In the mid-1960s, the American Dream was as easy to achieve as it ever was or as been since, with good union jobs, subsidized home ownership, strong financial protections, a high minimum wage, and a high tax rate that funded American research, infrastructure, and education. But in the following decades, rapid changes to tax, labor, and trade laws meant that an economy that used to look like a football, fatter in the middle, was shaped like a bow tie by my own eighteenth birthday, with a narrow middle class and bulging ends of high- and low-income households.

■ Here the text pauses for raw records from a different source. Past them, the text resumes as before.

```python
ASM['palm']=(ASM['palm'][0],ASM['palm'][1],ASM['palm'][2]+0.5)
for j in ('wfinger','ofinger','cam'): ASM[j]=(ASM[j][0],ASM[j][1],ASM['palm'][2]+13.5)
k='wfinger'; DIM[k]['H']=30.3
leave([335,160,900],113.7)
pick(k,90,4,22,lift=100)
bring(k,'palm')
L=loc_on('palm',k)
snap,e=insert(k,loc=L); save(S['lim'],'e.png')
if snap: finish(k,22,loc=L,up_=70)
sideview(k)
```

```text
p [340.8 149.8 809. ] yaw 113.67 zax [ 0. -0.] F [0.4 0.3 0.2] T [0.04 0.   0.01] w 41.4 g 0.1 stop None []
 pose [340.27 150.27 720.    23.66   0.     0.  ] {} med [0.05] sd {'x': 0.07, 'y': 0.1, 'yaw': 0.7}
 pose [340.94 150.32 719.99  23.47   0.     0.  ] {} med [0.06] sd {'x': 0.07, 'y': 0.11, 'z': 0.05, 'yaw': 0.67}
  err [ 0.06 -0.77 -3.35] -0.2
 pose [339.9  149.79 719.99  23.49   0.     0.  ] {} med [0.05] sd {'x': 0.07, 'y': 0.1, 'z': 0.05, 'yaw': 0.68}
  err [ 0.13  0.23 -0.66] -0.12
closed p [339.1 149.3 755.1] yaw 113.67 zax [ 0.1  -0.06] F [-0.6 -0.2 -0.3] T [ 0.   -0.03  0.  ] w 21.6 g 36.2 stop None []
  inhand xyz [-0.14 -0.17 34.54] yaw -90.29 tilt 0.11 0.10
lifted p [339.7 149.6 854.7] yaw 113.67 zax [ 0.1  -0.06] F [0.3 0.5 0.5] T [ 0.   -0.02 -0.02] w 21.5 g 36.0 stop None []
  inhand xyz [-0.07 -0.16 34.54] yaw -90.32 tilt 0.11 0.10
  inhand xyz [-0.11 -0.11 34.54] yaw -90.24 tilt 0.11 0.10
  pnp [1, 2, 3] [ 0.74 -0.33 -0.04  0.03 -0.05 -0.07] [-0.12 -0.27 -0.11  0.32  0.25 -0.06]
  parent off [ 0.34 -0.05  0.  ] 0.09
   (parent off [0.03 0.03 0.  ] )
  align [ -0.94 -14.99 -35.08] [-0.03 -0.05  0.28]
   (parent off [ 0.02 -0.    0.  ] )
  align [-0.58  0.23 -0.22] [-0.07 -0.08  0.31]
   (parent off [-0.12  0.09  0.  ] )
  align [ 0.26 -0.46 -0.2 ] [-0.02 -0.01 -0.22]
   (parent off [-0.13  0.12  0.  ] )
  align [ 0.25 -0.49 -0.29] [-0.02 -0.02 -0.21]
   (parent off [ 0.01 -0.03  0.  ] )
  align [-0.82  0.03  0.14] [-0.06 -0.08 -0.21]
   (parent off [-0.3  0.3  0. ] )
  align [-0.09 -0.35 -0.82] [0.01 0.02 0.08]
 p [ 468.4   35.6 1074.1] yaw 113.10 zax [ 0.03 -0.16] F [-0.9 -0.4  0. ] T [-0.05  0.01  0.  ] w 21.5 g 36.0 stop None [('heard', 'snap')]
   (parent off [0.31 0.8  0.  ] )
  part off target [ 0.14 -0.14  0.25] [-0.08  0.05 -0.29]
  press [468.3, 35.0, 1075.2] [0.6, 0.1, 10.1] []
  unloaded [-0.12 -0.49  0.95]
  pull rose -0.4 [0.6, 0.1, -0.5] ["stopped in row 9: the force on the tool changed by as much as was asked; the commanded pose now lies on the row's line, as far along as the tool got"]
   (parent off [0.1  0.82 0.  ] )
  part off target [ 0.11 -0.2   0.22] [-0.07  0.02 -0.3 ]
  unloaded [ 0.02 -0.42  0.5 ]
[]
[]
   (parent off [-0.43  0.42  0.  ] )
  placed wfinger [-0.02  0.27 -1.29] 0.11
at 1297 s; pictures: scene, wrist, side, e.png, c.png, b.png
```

This is the Inequality Era. Even in the supposedly good economic times before the COVID-19 pandemic that began in 2020, 40 percent of adults were not paid enough to reliably meet their needs for housing, food, healthcare, and utilities. Only about two out of three workers had jobs with basic benefits: health insurance, a retirement account (even one they had to fund themselves), or paid time off for illness or caregiving. Upward mobility, the very essence of the American idea, has become stagnant, and many of our global competitors are now performing far better on what we have long considered to be the American Dream. On the other end, money is still being made: the 350 biggest corporations pay their CEOs 278 times what they pay their average workers, up from a 58-to-1 ratio in 1989, and nearly two dozen companies have CEO-to-worker pay gaps of over 1,000 to 1. The richest 1 percent own as much wealth as the entire middle class.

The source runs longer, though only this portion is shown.